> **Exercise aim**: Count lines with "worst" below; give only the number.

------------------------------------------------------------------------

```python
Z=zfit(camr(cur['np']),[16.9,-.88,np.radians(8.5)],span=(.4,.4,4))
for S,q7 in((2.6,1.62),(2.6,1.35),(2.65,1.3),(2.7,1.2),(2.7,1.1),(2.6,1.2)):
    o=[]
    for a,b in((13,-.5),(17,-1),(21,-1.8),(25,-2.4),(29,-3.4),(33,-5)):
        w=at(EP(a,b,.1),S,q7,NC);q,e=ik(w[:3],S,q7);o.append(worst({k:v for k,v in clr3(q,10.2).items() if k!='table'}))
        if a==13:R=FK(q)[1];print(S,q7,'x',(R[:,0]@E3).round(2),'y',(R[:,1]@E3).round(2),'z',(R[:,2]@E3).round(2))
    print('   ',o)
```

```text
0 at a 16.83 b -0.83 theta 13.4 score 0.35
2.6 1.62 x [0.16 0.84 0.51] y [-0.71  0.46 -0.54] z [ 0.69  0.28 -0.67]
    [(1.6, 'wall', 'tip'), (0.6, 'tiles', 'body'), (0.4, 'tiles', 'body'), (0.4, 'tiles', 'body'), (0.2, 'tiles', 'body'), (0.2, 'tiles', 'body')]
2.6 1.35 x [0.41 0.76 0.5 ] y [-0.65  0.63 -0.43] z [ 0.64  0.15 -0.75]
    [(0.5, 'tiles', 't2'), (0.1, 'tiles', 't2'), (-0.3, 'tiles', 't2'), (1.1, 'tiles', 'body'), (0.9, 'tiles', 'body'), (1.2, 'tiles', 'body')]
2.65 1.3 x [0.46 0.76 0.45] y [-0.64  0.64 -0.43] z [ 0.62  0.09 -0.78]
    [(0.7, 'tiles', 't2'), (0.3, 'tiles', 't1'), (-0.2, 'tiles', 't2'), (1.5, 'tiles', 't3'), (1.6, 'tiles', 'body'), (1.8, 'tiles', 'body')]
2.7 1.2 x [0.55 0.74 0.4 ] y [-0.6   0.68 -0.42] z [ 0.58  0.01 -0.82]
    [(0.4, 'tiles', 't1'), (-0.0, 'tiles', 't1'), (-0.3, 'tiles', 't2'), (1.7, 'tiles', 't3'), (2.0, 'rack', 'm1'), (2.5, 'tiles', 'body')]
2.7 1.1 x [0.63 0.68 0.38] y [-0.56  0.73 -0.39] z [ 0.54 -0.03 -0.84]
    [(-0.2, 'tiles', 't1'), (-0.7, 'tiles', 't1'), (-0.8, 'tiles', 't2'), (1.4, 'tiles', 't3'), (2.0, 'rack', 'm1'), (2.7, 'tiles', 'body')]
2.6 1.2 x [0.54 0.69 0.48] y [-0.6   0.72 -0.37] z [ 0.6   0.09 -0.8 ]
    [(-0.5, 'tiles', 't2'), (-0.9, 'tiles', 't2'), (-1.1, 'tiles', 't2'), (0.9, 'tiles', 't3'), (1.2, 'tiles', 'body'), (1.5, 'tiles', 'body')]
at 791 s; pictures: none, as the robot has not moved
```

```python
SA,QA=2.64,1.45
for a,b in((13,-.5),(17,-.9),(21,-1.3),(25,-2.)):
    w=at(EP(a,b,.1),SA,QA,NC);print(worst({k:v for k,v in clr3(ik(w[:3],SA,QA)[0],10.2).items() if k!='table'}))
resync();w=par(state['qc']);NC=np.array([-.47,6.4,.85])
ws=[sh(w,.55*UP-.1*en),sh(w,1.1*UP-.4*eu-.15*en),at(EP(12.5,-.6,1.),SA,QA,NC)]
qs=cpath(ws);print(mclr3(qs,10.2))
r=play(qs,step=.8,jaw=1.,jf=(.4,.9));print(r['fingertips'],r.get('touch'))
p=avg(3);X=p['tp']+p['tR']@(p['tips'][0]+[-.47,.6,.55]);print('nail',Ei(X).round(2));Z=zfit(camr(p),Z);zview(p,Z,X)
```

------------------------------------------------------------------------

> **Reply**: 2